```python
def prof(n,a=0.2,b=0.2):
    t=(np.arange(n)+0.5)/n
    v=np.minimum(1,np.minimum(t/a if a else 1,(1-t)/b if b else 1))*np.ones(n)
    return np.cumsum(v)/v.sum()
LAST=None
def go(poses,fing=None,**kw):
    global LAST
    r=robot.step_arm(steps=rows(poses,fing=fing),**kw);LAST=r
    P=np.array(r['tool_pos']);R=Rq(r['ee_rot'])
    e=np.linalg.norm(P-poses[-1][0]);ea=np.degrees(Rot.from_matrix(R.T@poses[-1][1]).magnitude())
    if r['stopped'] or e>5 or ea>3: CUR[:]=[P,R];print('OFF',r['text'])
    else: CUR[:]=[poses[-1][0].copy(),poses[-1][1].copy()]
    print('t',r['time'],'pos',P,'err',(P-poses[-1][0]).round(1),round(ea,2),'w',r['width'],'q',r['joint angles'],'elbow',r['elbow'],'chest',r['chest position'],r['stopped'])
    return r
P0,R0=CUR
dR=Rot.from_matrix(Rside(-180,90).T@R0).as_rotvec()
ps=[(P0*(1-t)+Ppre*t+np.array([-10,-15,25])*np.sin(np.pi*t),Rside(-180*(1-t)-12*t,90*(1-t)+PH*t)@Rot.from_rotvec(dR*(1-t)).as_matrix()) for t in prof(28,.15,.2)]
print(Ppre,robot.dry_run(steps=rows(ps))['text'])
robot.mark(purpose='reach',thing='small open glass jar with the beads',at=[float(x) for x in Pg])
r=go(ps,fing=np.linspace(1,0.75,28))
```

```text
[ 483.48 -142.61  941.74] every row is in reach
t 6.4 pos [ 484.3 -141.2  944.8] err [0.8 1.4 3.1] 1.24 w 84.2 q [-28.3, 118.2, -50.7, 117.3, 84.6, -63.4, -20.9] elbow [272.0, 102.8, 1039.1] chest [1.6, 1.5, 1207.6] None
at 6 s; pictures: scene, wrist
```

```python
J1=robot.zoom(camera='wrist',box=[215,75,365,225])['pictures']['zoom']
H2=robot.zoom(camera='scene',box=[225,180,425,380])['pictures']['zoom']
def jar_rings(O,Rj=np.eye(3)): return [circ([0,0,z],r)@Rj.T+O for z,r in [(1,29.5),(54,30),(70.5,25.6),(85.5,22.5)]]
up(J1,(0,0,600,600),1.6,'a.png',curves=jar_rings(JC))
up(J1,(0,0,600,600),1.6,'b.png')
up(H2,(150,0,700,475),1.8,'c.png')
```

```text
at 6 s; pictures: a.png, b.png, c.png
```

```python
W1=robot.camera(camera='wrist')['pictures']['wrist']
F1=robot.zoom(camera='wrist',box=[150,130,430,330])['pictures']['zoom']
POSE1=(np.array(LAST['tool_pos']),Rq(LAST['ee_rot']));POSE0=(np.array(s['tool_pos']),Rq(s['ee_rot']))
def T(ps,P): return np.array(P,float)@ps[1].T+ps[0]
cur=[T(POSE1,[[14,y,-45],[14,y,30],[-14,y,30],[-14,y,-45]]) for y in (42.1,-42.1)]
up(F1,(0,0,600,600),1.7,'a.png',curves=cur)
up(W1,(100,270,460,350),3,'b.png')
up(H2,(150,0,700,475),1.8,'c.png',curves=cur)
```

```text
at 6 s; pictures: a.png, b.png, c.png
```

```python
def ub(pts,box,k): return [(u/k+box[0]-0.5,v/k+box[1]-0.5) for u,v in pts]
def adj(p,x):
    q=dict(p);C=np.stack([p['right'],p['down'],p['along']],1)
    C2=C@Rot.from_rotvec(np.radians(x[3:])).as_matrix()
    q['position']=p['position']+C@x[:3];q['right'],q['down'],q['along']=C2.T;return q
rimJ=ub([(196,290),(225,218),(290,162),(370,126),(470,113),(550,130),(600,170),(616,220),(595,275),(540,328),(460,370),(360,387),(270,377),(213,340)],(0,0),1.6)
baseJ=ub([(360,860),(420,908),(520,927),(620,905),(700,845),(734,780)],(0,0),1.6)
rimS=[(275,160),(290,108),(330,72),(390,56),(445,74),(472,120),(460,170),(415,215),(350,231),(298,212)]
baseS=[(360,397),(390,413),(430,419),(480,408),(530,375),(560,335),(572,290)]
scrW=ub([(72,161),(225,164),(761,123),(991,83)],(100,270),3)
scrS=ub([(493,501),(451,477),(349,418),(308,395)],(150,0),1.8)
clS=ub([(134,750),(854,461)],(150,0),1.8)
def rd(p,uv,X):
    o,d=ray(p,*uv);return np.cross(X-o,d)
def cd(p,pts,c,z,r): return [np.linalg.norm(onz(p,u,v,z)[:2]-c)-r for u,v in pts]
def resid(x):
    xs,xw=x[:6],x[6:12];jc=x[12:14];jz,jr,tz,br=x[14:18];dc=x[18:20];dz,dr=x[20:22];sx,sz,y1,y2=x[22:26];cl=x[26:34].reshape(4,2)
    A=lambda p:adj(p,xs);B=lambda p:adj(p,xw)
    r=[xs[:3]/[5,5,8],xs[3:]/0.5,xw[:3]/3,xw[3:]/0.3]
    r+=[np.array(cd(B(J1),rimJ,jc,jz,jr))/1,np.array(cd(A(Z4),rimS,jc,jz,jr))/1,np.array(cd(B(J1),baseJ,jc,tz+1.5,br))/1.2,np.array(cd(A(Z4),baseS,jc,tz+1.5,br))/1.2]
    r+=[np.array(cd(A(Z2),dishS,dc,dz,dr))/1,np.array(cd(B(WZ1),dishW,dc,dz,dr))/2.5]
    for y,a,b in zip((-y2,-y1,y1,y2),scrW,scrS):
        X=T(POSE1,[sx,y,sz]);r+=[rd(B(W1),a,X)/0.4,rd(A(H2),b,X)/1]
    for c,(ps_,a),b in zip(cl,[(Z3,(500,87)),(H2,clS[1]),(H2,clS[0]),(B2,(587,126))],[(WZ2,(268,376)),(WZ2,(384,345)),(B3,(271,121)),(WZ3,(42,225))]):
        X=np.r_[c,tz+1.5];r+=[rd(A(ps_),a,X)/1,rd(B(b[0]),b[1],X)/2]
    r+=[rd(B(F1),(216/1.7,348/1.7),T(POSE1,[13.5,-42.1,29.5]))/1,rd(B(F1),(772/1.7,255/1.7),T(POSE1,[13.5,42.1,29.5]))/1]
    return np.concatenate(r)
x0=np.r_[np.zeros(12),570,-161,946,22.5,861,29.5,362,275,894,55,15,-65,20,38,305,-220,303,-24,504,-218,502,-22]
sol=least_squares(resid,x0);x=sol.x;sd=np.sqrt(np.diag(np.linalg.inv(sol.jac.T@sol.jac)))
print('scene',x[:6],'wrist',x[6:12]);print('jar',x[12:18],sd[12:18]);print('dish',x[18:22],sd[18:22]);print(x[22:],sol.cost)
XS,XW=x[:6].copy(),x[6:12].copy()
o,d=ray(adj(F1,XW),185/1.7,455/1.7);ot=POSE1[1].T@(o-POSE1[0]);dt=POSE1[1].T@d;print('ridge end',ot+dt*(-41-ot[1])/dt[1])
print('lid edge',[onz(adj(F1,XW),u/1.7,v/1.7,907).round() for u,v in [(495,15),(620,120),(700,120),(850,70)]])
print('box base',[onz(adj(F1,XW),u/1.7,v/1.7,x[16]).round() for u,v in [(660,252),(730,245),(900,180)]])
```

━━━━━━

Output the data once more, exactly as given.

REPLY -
```python
def prof(n,a=0.2,b=0.2):
    t=(np.arange(n)+0.5)/n
    v=np.minimum(1,np.minimum(t/a if a else 1,(1-t)/b if b else 1))*np.ones(n)
    return np.cumsum(v)/v.sum()
LAST=None
def go(poses,fing=None,**kw):
    global LAST
    r=robot.step_arm(steps=rows(poses,fing=fing),**kw);LAST=r
    P=np.array(r['tool_pos']);R=Rq(r['ee_rot'])
    e=np.linalg.norm(P-poses[-1][0]);ea=np.degrees(Rot.from_matrix(R.T@poses[-1][1]).magnitude())
    if r['stopped'] or e>5 or ea>3: CUR[:]=[P,R];print('OFF',r['text'])
    else: CUR[:]=[poses[-1][0].copy(),poses[-1][1].copy()]
    print('t',r['time'],'pos',P,'err',(P-poses[-1][0]).round(1),round(ea,2),'w',r['width'],'q',r['joint angles'],'elbow',r['elbow'],'chest',r['chest position'],r['stopped'])
    return r
P0,R0=CUR
dR=Rot.from_matrix(Rside(-180,90).T@R0).as_rotvec()
ps=[(P0*(1-t)+Ppre*t+np.array([-10,-15,25])*np.sin(np.pi*t),Rside(-180*(1-t)-12*t,90*(1-t)+PH*t)@Rot.from_rotvec(dR*(1-t)).as_matrix()) for t in prof(28,.15,.2)]
print(Ppre,robot.dry_run(steps=rows(ps))['text'])
robot.mark(purpose='reach',thing='small open glass jar with the beads',at=[float(x) for x in Pg])
r=go(ps,fing=np.linspace(1,0.75,28))
```

```text
[ 483.48 -142.61  941.74] every row is in reach
t 6.4 pos [ 484.3 -141.2  944.8] err [0.8 1.4 3.1] 1.24 w 84.2 q [-28.3, 118.2, -50.7, 117.3, 84.6, -63.4, -20.9] elbow [272.0, 102.8, 1039.1] chest [1.6, 1.5, 1207.6] None
at 6 s; pictures: scene, wrist
```

```python
J1=robot.zoom(camera='wrist',box=[215,75,365,225])['pictures']['zoom']
H2=robot.zoom(camera='scene',box=[225,180,425,380])['pictures']['zoom']
def jar_rings(O,Rj=np.eye(3)): return [circ([0,0,z],r)@Rj.T+O for z,r in [(1,29.5),(54,30),(70.5,25.6),(85.5,22.5)]]
up(J1,(0,0,600,600),1.6,'a.png',curves=jar_rings(JC))
up(J1,(0,0,600,600),1.6,'b.png')
up(H2,(150,0,700,475),1.8,'c.png')
```

```text
at 6 s; pictures: a.png, b.png, c.png
```

```python
W1=robot.camera(camera='wrist')['pictures']['wrist']
F1=robot.zoom(camera='wrist',box=[150,130,430,330])['pictures']['zoom']
POSE1=(np.array(LAST['tool_pos']),Rq(LAST['ee_rot']));POSE0=(np.array(s['tool_pos']),Rq(s['ee_rot']))
def T(ps,P): return np.array(P,float)@ps[1].T+ps[0]
cur=[T(POSE1,[[14,y,-45],[14,y,30],[-14,y,30],[-14,y,-45]]) for y in (42.1,-42.1)]
up(F1,(0,0,600,600),1.7,'a.png',curves=cur)
up(W1,(100,270,460,350),3,'b.png')
up(H2,(150,0,700,475),1.8,'c.png',curves=cur)
```

```text
at 6 s; pictures: a.png, b.png, c.png
```

```python
def ub(pts,box,k): return [(u/k+box[0]-0.5,v/k+box[1]-0.5) for u,v in pts]
def adj(p,x):
    q=dict(p);C=np.stack([p['right'],p['down'],p['along']],1)
    C2=C@Rot.from_rotvec(np.radians(x[3:])).as_matrix()
    q['position']=p['position']+C@x[:3];q['right'],q['down'],q['along']=C2.T;return q
rimJ=ub([(196,290),(225,218),(290,162),(370,126),(470,113),(550,130),(600,170),(616,220),(595,275),(540,328),(460,370),(360,387),(270,377),(213,340)],(0,0),1.6)
baseJ=ub([(360,860),(420,908),(520,927),(620,905),(700,845),(734,780)],(0,0),1.6)
rimS=[(275,160),(290,108),(330,72),(390,56),(445,74),(472,120),(460,170),(415,215),(350,231),(298,212)]
baseS=[(360,397),(390,413),(430,419),(480,408),(530,375),(560,335),(572,290)]
scrW=ub([(72,161),(225,164),(761,123),(991,83)],(100,270),3)
scrS=ub([(493,501),(451,477),(349,418),(308,395)],(150,0),1.8)
clS=ub([(134,750),(854,461)],(150,0),1.8)
def rd(p,uv,X):
    o,d=ray(p,*uv);return np.cross(X-o,d)
def cd(p,pts,c,z,r): return [np.linalg.norm(onz(p,u,v,z)[:2]-c)-r for u,v in pts]
def resid(x):
    xs,xw=x[:6],x[6:12];jc=x[12:14];jz,jr,tz,br=x[14:18];dc=x[18:20];dz,dr=x[20:22];sx,sz,y1,y2=x[22:26];cl=x[26:34].reshape(4,2)
    A=lambda p:adj(p,xs);B=lambda p:adj(p,xw)
    r=[xs[:3]/[5,5,8],xs[3:]/0.5,xw[:3]/3,xw[3:]/0.3]
    r+=[np.array(cd(B(J1),rimJ,jc,jz,jr))/1,np.array(cd(A(Z4),rimS,jc,jz,jr))/1,np.array(cd(B(J1),baseJ,jc,tz+1.5,br))/1.2,np.array(cd(A(Z4),baseS,jc,tz+1.5,br))/1.2]
    r+=[np.array(cd(A(Z2),dishS,dc,dz,dr))/1,np.array(cd(B(WZ1),dishW,dc,dz,dr))/2.5]
    for y,a,b in zip((-y2,-y1,y1,y2),scrW,scrS):
        X=T(POSE1,[sx,y,sz]);r+=[rd(B(W1),a,X)/0.4,rd(A(H2),b,X)/1]
    for c,(ps_,a),b in zip(cl,[(Z3,(500,87)),(H2,clS[1]),(H2,clS[0]),(B2,(587,126))],[(WZ2,(268,376)),(WZ2,(384,345)),(B3,(271,121)),(WZ3,(42,225))]):
        X=np.r_[c,tz+1.5];r+=[rd(A(ps_),a,X)/1,rd(B(b[0]),b[1],X)/2]
    r+=[rd(B(F1),(216/1.7,348/1.7),T(POSE1,[13.5,-42.1,29.5]))/1,rd(B(F1),(772/1.7,255/1.7),T(POSE1,[13.5,42.1,29.5]))/1]
    return np.concatenate(r)
x0=np.r_[np.zeros(12),570,-161,946,22.5,861,29.5,362,275,894,55,15,-65,20,38,305,-220,303,-24,504,-218,502,-22]
sol=least_squares(resid,x0);x=sol.x;sd=np.sqrt(np.diag(np.linalg.inv(sol.jac.T@sol.jac)))
print('scene',x[:6],'wrist',x[6:12]);print('jar',x[12:18],sd[12:18]);print('dish',x[18:22],sd[18:22]);print(x[22:],sol.cost)
XS,XW=x[:6].copy(),x[6:12].copy()
o,d=ray(adj(F1,XW),185/1.7,455/1.7);ot=POSE1[1].T@(o-POSE1[0]);dt=POSE1[1].T@d;print('ridge end',ot+dt*(-41-ot[1])/dt[1])
print('lid edge',[onz(adj(F1,XW),u/1.7,v/1.7,907).round() for u,v in [(495,15),(620,120),(700,120),(850,70)]])
print('box base',[onz(adj(F1,XW),u/1.7,v/1.7,x[16]).round() for u,v in [(660,252),(730,245),(900,180)]])
```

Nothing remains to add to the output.